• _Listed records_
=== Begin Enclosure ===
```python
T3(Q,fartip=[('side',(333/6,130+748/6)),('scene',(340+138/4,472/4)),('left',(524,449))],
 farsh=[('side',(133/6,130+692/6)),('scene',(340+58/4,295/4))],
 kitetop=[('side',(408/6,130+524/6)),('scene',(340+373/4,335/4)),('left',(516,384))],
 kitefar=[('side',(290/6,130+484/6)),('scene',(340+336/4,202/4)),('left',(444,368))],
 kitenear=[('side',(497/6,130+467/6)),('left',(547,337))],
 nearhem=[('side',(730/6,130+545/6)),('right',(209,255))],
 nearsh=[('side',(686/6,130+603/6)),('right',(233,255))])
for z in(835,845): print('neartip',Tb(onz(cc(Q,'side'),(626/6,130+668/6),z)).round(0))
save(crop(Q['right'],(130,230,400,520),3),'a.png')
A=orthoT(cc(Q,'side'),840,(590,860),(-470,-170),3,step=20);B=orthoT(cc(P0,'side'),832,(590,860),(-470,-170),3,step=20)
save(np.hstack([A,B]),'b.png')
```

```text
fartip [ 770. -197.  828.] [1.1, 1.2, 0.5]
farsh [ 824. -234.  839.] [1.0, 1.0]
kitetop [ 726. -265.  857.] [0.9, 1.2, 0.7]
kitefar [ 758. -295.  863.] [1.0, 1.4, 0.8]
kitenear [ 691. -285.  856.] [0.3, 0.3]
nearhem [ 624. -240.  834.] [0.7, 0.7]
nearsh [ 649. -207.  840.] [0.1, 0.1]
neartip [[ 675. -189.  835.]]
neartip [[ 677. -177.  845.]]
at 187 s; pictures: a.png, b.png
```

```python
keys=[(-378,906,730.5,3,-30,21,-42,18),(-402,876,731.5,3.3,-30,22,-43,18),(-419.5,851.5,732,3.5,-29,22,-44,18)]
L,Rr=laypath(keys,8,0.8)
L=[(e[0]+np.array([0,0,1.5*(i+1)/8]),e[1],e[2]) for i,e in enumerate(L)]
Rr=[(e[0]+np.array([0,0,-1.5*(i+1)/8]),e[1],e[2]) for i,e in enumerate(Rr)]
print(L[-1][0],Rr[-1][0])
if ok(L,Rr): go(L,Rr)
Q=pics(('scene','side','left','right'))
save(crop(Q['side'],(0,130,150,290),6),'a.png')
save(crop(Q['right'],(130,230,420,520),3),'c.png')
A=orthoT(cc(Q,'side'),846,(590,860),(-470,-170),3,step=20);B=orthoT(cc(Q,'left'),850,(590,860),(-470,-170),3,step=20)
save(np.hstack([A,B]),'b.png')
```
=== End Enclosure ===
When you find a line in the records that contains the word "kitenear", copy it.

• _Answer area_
 kitenear=[('side',(497/6,130+467/6)),('left',(547,337))],
kitenear [ 691. -285.  856.] [0.3, 0.3]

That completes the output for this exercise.